When a state of peace is returned to through mindful practice, we unify our internal being with our external world in all we create and how we exist. Through we are alone, we need not fret about what comes or how we will end up. It becomes seamless to see that reality is exactly how it should be. There unlocks a sudden alignment in what we do. In its propensity, we accept life’s challenges, act under our true selves, and find attachments turn to acceptance. In its sustained form, many spiritual teachings identify this state synonymously with love.

The Propelling State of Love

“Love is simply the name for the desire and pursuit of the whole.”

— Aristophanes (The Symposium – Plato)

To arrive in harmony with the universe, another person, and within the self are intimately connected processes. Though romantic forms of love appear to be at the forefront of importance on the phenomena in our young years.

The Lovers II (Les Amants) - 1928
The Lovers II (Les Amants) - 1928

We may forget to cultivate our solitude in-between or throughout the rapture of relationships. The combining of two worlds has a transcendental quality that is admissible in the concoction of love – it may pull us out of solitary.

In unrequited entanglements, we lose ourselves and don’t realize we operate to seek external resonance for the answer. When lust passes the sieves of relational trials, we are left with nothing but our projections of how the other should be. In its ecstasy, how do we pardon ourselves the grace of love’s magnetic pulls to another soul while maintaining self?

As evolving youth still grasping the essence of themselves, it is of grave importance that we see the reality of one-ness as necessary and ill-forgotten. Through the coalition with our inner worlds and experiences with love, relations will serve to enhance our lives in ways we transform into learning about our nature.

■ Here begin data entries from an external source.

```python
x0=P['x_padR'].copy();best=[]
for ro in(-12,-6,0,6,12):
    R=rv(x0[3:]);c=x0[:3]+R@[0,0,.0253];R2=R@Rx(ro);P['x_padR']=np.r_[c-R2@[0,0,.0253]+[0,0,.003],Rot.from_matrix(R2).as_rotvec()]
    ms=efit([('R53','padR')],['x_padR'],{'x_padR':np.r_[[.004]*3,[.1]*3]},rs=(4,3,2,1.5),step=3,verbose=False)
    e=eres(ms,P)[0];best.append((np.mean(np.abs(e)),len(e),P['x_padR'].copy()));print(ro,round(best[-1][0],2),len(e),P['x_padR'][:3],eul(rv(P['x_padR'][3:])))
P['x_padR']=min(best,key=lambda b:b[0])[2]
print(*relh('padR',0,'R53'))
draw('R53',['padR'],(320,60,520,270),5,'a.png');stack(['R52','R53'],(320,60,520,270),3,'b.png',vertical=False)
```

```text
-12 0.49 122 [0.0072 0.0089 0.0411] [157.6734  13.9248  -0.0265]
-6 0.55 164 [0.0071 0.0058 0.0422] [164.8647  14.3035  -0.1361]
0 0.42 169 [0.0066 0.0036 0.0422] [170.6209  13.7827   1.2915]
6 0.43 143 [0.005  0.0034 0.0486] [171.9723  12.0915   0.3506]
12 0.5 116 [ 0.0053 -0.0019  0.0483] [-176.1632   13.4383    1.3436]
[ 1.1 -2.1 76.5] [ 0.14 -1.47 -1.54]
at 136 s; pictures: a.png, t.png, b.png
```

Understanding love as an energetic force that should be tempered with as a slow burn as opposed to a firework to see through. As Rilke advised young lovers, the ebbs and flows into solitude must be returned to for the dance with a partner last more than one show:

“…young people, who are beginners in everything, cannot know love yet: they have to learn it. […] But apprenticeship is always a long, secluded time, and therefore loving is for a long while, far into life –: solitude, heightened and deepened aloneness for him who loves.” — Rainer Maria Rilke, Letters To A Young Poet (page 31)

The Calling To Life: In Accordance To What Is

With the possibilities of what-ifs, the split nature of the young person’s psyche can bounce into countless directions. Even to focus on one path, discovering purpose is often the conflict that appears to stagnate the heroine or hero’s quest of self.

A clue came after ending the trip with scribbles of unrelated ideas yet no tangible outcome. Instead of rushing through the individuation project in haste, discovering this question with acceptance of what comes is the centre of balance to strive for. Craft and outcome cannot be forced, only realized and practiced conscientiously.

To continue in lieu of perceived failure is to see solitude as a meaningful return. Who you are and what you are meant to do will be realized with time. Certainly without guidance, we can tumble further into the hole to seek answers. Not realizing that the solo quest itself was the path all along.

“You are so young, you have not even begun, and I would beg you, to have patience with everything that is unsolved in your heart and try to cherish the questions themselves.” — Rainer Maria Rilke, Letters To A Young Poet (page 21)

Le Penseur -
Le Penseur - The Gates of Hell commissioned in 1880

I leave with a passage out of Seneca’s written works “De Brevitate Vitae”. In it, the intentionality of time expenditure in the shortness of life serves to be the reason:

“It is not that we have a short space of time, but that we waste much of it. Life is long enough, and it has been given in sufficiently generous measure to allow the accomplishment of the very greatest things if the whole of it is well invested.  But when it is squandered in luxury and carelessness, when it is devoted to no good end, forced at last by the ultimate necessity we perceive that it has passed away before we were aware that it was passing. So it is — the life we receive is not short, but we make it so, nor do we have any lack of it, but are wasteful of it.”